Margulis and Sagan define sex as any process that brings rogether in a single individual genes from at least two sources. We know what that means for human beings, but the authors of this book have something much broader in mind. When a virus invades a cell and inserts its genes into the DNA of its host, that’s a sex act. When several hundred slime mold cells come together to produce one Acrasia slug, that’s sex. When two paramecia conjugate, exchanging DNA through their cell walls, that’s sex. One wonders at what level in the ladder of life this promiscuous mixing started being fun.
And why did this business of gene swapping begin at all? Margulis and Sagan take the unconventional view that sex evolved as a DNA repair mechanism, in response to threats from ultraviolet light.
Started with photosynthesis
The story goes something like this. Early in Earth’s history certain bacteria evolved the ability to make sugar from sunlight and water, a process called photosynthesis. At that time there was no free oxygen in the atmosphere and, because ozone is a form of oxygen, no ozone layer to screen out ultraviolet light from the sun. Bacteria needed sunlight for photosynthesis, but ultraviolet rays had the tendency to damage the delicate genetic material of the cells. And so evolved a battery of mechanisms for ultraviolet protection, including molecules called enzymes that repaired damage to DNA integrity. These enzymes became the basis for sexuality. They were the chemical equipment that enabled cells to cut, splice, share, and repair DNA.
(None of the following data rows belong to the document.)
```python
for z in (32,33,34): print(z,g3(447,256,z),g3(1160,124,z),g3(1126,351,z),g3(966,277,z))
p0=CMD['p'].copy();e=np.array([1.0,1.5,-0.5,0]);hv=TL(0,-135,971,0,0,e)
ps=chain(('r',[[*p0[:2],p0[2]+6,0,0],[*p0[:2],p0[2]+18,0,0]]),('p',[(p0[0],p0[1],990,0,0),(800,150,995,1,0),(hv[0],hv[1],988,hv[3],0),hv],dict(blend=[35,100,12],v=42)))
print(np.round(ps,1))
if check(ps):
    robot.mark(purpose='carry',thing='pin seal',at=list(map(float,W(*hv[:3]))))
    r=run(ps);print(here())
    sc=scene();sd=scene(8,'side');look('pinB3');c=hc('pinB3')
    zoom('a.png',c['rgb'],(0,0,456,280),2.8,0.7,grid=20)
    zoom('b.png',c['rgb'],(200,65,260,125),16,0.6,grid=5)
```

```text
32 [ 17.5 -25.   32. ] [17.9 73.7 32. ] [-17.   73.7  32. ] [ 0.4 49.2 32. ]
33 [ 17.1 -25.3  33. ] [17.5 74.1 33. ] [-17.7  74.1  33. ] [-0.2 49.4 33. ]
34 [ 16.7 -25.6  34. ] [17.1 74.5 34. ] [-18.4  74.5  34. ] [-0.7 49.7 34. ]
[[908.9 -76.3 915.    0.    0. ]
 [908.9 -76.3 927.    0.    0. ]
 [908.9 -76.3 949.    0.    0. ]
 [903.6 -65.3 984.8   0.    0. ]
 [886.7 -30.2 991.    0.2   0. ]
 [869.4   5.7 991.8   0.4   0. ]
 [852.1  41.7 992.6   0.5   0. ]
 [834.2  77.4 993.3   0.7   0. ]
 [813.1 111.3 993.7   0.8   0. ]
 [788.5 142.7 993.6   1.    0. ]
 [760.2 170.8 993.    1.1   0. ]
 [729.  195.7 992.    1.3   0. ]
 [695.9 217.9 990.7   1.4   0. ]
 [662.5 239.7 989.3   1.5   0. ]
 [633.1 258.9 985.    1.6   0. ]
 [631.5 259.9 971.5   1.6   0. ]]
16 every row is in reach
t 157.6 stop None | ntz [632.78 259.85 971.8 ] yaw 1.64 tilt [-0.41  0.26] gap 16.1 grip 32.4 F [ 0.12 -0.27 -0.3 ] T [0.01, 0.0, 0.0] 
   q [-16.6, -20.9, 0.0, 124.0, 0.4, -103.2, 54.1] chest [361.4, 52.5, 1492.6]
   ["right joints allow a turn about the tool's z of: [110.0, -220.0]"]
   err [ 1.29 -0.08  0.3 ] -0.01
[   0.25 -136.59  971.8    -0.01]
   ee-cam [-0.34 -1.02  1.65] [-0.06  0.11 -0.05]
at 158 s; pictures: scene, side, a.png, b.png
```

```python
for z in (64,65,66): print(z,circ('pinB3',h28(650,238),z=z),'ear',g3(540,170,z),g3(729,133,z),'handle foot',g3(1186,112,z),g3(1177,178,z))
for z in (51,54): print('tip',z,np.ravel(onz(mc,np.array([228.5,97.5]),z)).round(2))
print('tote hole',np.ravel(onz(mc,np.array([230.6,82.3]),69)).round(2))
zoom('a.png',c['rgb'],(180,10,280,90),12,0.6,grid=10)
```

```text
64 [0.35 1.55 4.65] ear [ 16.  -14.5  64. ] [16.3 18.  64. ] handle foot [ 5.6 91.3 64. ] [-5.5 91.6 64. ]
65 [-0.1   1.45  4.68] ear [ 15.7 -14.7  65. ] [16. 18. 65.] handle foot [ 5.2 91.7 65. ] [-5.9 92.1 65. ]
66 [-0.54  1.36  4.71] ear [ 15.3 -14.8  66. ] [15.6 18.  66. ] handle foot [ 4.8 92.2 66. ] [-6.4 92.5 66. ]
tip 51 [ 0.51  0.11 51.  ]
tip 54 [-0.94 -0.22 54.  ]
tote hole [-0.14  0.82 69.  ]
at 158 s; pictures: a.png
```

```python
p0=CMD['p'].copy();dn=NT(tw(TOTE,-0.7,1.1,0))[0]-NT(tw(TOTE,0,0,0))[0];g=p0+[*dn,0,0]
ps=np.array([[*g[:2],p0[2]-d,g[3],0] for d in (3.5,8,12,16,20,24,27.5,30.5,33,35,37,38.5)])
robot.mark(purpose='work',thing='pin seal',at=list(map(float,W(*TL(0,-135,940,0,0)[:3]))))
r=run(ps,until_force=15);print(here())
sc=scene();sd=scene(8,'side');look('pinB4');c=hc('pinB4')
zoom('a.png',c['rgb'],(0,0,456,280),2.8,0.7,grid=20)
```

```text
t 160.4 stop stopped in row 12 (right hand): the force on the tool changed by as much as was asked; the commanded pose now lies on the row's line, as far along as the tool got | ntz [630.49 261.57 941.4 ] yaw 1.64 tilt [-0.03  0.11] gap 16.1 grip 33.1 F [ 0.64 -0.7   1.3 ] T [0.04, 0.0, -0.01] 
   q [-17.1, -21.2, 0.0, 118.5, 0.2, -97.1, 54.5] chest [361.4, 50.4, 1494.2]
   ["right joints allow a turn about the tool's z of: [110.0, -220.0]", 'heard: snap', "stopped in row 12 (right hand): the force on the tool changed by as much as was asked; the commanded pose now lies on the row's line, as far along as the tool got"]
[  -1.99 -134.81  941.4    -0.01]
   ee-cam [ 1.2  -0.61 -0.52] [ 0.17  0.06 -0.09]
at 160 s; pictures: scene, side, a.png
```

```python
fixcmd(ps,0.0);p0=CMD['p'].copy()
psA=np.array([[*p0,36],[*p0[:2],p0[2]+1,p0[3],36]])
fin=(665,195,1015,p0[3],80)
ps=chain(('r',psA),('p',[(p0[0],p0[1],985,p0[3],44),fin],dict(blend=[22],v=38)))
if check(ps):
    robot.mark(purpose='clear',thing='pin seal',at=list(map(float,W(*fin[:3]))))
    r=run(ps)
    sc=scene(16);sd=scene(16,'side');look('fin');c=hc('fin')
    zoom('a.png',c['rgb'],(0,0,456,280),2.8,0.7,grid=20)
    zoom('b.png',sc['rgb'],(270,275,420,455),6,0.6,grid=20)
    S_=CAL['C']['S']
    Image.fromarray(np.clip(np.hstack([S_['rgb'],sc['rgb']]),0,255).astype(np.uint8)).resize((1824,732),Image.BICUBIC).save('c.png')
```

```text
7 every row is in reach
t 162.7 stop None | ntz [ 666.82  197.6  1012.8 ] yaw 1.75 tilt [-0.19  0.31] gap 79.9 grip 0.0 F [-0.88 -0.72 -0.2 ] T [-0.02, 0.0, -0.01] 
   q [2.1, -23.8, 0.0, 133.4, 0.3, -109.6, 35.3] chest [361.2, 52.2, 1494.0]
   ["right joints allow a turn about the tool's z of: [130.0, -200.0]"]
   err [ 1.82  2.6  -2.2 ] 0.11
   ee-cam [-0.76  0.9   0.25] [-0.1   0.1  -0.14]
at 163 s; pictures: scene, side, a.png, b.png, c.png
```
Oxygen is a by-product of photosynthesis. After millions of years of bacteria making food from sunlight, the level of oxygen in the atmosphere increased, and finally ozone blocked the deadly ultraviolet radiation from the sun. Still, organisms retained the DNA cut-and-splice techniques for various reasons, not least of which was their continuing usefulness for preserving the integrity of the genes in the face of other threats and poisons.
Margulis and Sagan trace the evolution of sex across 3 billion years. The story they tell is closely tied to Margulis’ controversial theory of cell evolution by symbiosis. According to Margulis, the many-compartmented “modern” cell — with a nucleus for DNA, chloroplasts for photosynthesis, mitochondria for respiration, and whiplike appendages for mobility — evolved by a coming-together for mutual benefit of smaller, specialized organisms. Through all of this constructive cooperation, new ways of exchanging and sharing DNA were incorporated into the stream of life. The apparatus of sex was stretched and polished.
Margulis has always insisted that we have much to learn about ourselves by studying microbes. In this book, she extends that idea to sexuality. The views expressed by Margulis and Sagan will annoy some readers and drive some conventional biologists into frenzies of disdain. I’m no biologist, but to me the story told in Origins of Sex has the ring of truth.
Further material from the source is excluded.